Surprisingly, both Occidental and HWS College were just doing what many colleges across the country have to do in response to pressure from the federal government to address the so-called campus rape epidemic: bypass the criminal justice system to arbitrate felony sex crimes in an on-campus kangaroo court. Lacking in due process, incarceration powers and the institutional competence to arbitrate felony sex crimes (or anything beyond plagiarized homework, for that matter), campus courts are simultaneously failing to punish real rapists adequately and branding innocent students as rapists when indeed no rape took place.

Due to increasing pressure from the federal government and anti-rape activists to address campus rapes, universities like Columbia, Dartmouth, Vanderbilt have begun to label any sexual liaison after a few sips of alcohol as rape.

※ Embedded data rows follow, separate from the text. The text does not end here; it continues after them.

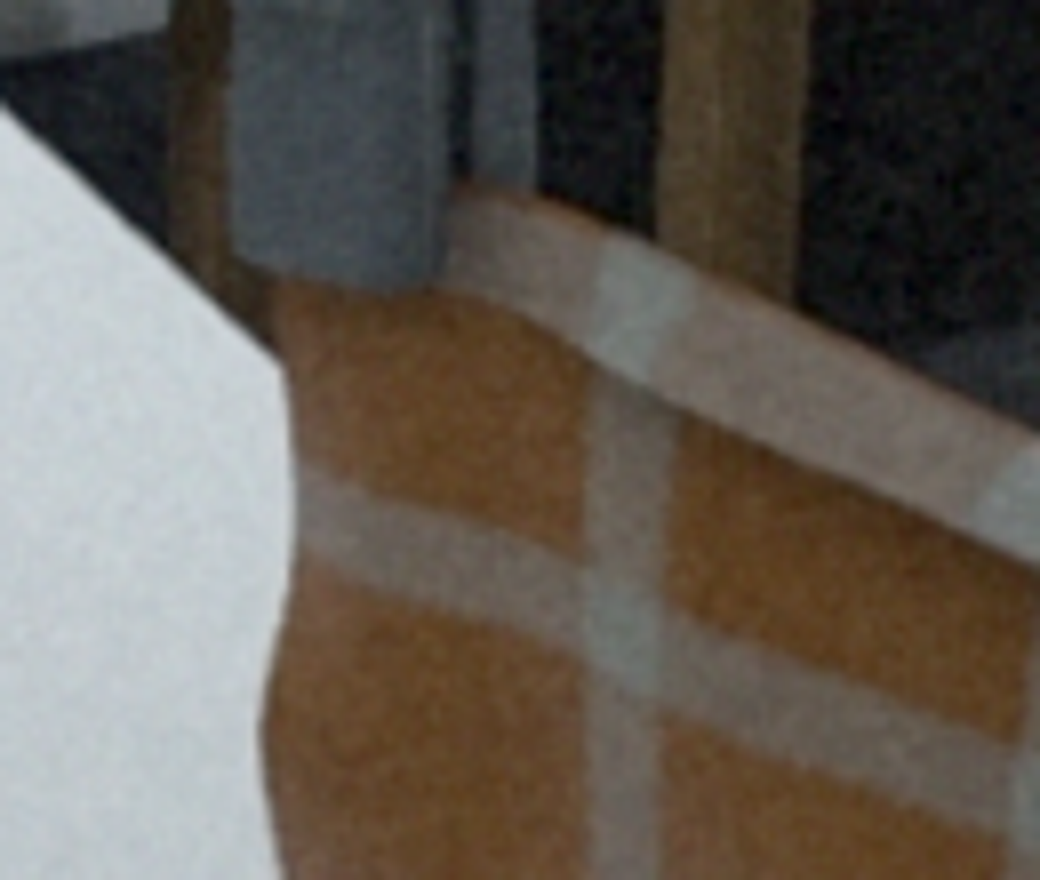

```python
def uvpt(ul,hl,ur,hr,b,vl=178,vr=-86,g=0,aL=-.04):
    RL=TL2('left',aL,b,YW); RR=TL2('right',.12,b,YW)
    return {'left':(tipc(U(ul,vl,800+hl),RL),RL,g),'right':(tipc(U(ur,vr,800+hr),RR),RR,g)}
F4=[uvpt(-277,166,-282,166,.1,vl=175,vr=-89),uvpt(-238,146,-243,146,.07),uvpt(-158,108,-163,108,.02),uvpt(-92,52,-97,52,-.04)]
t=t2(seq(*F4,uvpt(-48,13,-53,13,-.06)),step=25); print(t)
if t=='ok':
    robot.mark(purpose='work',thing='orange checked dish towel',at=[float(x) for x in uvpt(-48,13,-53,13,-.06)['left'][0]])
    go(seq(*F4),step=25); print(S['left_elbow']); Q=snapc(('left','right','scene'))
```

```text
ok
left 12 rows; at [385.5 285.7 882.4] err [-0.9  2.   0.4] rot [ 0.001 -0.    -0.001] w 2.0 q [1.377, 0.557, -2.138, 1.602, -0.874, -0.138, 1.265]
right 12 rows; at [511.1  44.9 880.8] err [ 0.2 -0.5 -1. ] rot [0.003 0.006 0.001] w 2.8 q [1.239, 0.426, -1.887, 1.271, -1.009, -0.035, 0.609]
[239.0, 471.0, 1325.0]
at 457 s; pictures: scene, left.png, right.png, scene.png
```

The distinction between “victim” and “assailant” gets murkier when both students are drunk, as is often the case. It may be preposterous to suggest that the male drunk driver is automatically presumed guilty when colliding into a female drunk driver, however, when two drunken students ‘collide,’ the male student is almost always found guilty. At Harvard, 28 law professors recently condemned the university’s new sexual assault procedures as overly broad and fundamentally unfair. No wonder we are experiencing a campus rape epidemic.

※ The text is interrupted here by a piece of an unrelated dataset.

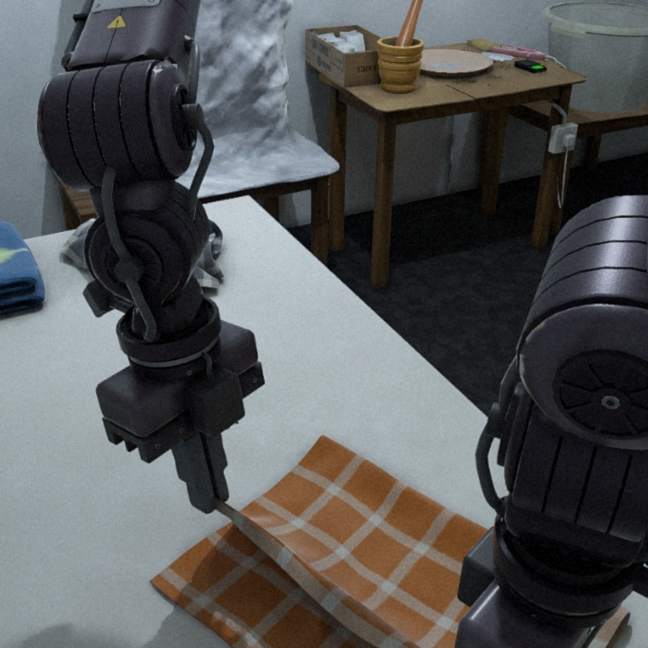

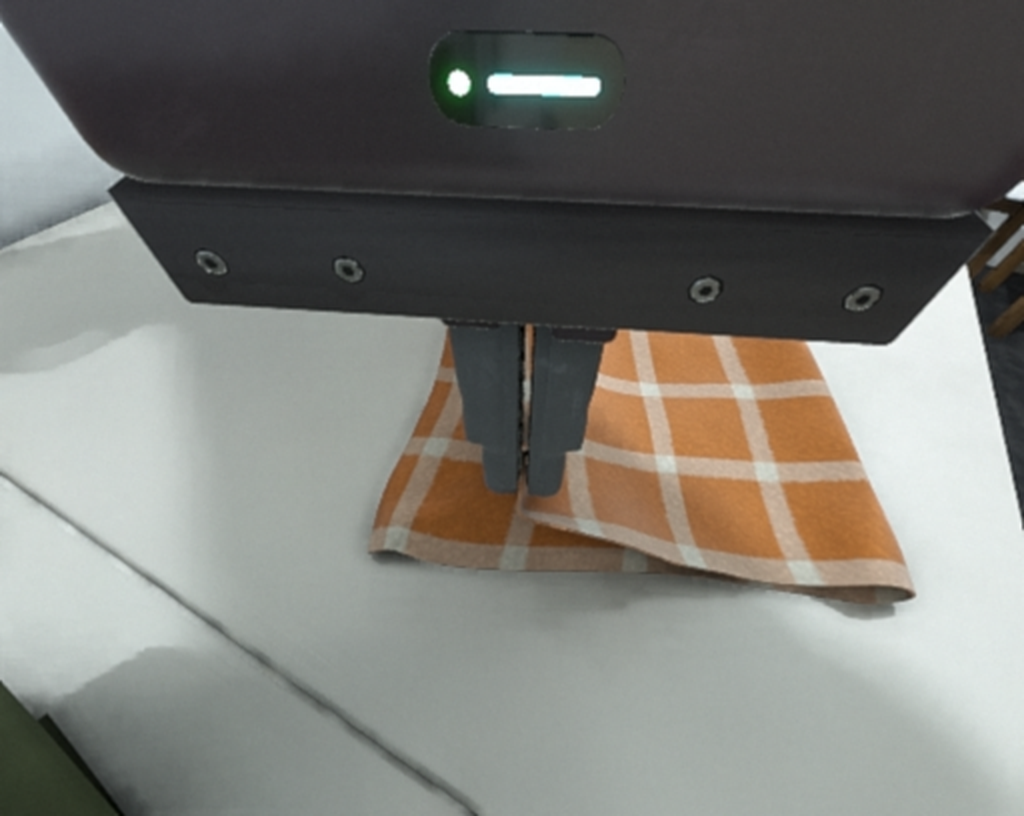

The claim that one in five college women are raped is manufactured by counting almost every drunken sex as rape, even if the “victims” themselves do not believe they were raped. Of course, even a single rape is too high, and must be taken seriously.

Anti-rape activists who encourage victims to bypass police and go straight to college administration are unwittingly endangering other women by allowing rapists to walk away with a slap on the wrist. Campus courts, limited to punishing students with mere suspensions and expulsions, are paradoxically helping real rapists avoid the serious jail time they would be facing under the criminal justice system.

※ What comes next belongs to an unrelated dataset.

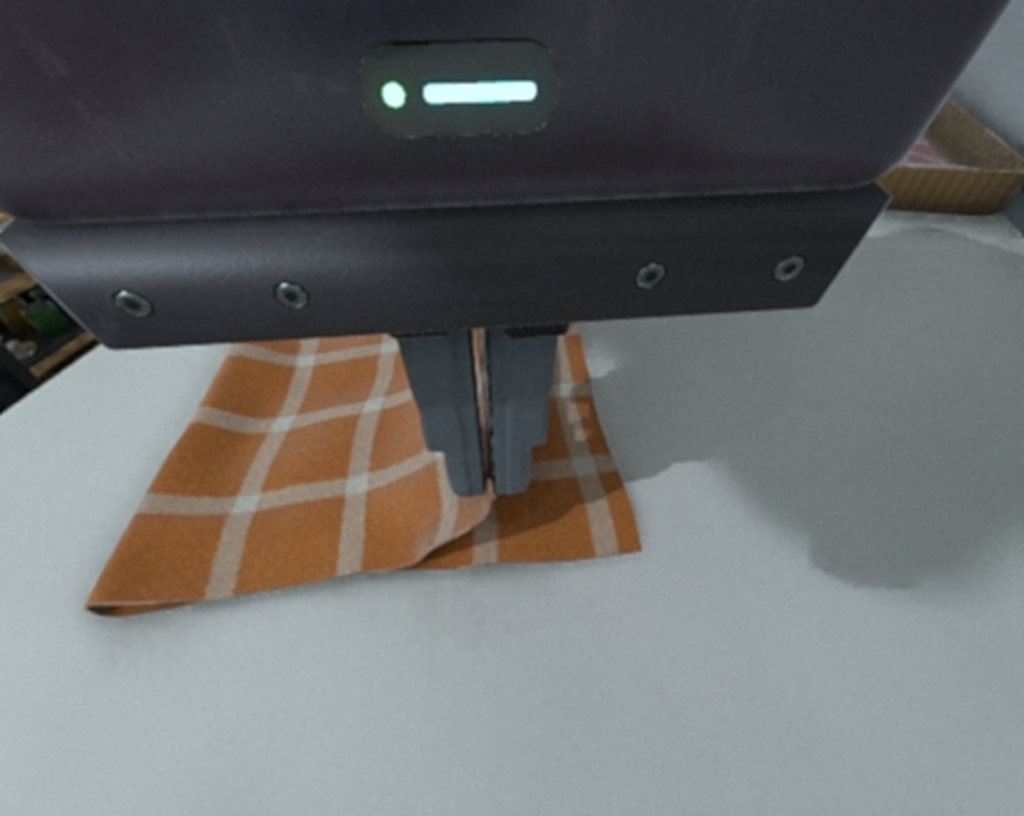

To be sure, research tells us that rape is often underreported because victims fear they will not be believed. So it is important to train police investigators to be sensitive of victim’s feelings and build public trust in her words. False accusations, which studies show can be as high as 10 percent, are by far the most serious threat to a rape victim’s credence. Unless we stop pretending that false accusations don’t exist, public trust in genuine victims will be a major casualty.

Clearly, campus courts are not the entity we should turn to as the keepers of due process and student protection. Should we continue to pursue this route, the crisis will burden universities with additional costs in lawsuits, implicate innocent students, divert resources away from genuine victims and, as Gellian Greensite, founder of a rape prevention program at University of California Santa Cruz, points out, undermine the seriousness of the crime.

If we really want justice for college students, our first step must be to do away with the kangaroo courts on college campuses and place felony sex crime investigations where they belong: in the hands of the criminal justice system that guarantees a fair trial to the victim and the accused. It is a pity, helping genuine rape victims is not a priority to some.